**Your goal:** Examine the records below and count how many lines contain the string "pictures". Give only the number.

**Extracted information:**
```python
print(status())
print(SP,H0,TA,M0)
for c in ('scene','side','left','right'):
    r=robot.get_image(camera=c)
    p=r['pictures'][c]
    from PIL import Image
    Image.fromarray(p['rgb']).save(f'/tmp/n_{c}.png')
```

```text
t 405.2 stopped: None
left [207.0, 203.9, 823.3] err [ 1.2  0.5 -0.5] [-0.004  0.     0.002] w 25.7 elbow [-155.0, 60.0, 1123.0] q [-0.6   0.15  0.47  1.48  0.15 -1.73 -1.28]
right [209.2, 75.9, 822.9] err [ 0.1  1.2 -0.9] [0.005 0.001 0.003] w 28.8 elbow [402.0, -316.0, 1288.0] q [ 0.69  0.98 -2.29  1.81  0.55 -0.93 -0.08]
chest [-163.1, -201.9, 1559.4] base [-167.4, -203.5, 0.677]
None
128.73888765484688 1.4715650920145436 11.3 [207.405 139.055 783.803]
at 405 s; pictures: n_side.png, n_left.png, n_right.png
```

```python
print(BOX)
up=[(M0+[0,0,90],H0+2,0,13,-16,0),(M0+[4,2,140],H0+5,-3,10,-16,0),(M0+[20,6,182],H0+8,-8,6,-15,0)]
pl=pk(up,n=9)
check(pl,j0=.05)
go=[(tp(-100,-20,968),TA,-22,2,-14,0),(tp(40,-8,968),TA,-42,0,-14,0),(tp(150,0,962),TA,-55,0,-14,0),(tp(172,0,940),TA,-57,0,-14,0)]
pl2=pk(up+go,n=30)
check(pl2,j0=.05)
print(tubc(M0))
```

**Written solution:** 2